Source: Shooter tried to buy tracer rounds
Paddock tried to buy tracer ammunition at a gun show in the Phoenix area in recent weeks, a law enforcement official briefed on the investigation told CNN.
Paddock bought other ammunition at the show, but he couldn't obtain the tracer ammunition -- bullets with a pyrotechnic charge that, when the round is fired, leaves an illuminated trace of its path -- because the vendor didn't have any to sell, the official said.
Paddock did not use tracer bullets when he fired into the crowd at the Route 91 Harvest Festival from his 32nd-floor suite at the Mandalay Bay hotel hundreds of yards away.
The official explained that if Paddock had tracer ammunition, he could have had a more precise idea of where his shots were going in the darkness, and could have been more accurate.
Shooters wanting greater accuracy often mix tracer rounds with non-tracers -- perhaps having one tracer every fifth round in a magazine, said Art Roderick, a CNN law enforcement analyst.

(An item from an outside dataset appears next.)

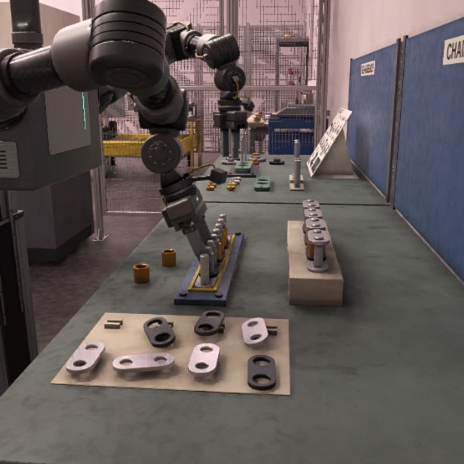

"It allows you to keep your weapon on not necessarily a specific target, but a specific area. ... There would have been a lot higher casualty rate if he had tracer rounds," said Roderick, a former assistant director of the US Marshals Service.
But tracer rounds also could have allowed police to see more quickly where Paddock was firing from, CNN law enforcement analyst James Gagliano said.
Without the tracer ammunition, Paddock's location was difficult to determine from the outside, said Gagliano, a retired FBI supervisory special agent.
"The barrel of the rifle -- we could not see muzzle flashes, from the angles I've seen on videos, which meant that he was ... pulled back inside," Gagliano said.
A source close to the investigation told CNN on Friday that authorities think Paddock might have fired at massive jet fuel tanks at McCarran International Airport near his hotel before shooting at the concert crowd.
At least 88 of the injured were still in Las Vegas-area hospitals Friday morning, with 37 of them in critical condition, representatives of the facilities said.
Did Paddock want to escape?
Six days after the mass shooting, authorities are trying to determine the motivation of the retired accountant, who had no criminal record and did not raise any flags while purchasing an arsenal of weapons.
In addition to the weapons in his hotel suite, Paddock had more than 50 pounds of exploding targets and 1,600 rounds of ammunition in his car in the hotel parking lot, police said, fueling suspicion he intended to survive the massacre.
McMahill said Friday there was no evidence that Paddock intended to use the target material for a homemade bomb.
Escape, in this case, might have meant using the equipment in the car for further assaults until he got caught, said John Sheahan, a former Las Vegas SWAT team member.
"There's one of three ways it's going to end for an active shooter, and they pretty much all know this. You're either going to commit suicide; you're going to ... shoot it out with (police) and you're going to be killed, or you're going to continue on a preplanned rampage at locations B, C, D and E until the police finally stop you," Sheahan said.
"He rented the room in his own name. He's already on video coming in and out. We know who he is. He's going to be the most wanted man in the world if he does try to leave here," he added.
Numbers found on note
A note with numbers written on it was found in Paddock's room, a source close to the investigation told CNN on Friday. The New York Times reported that authorities are trying to analyze the meaning, but Sheriff Joseph Lombardo of the Las Vegas Metropolitan Police Department didn't elaborate on whether they are significant or not.
"Lombardo said that it contained numbers that were being analyzed for their relevance, and that it was not a manifesto or suicide note," the Times reported.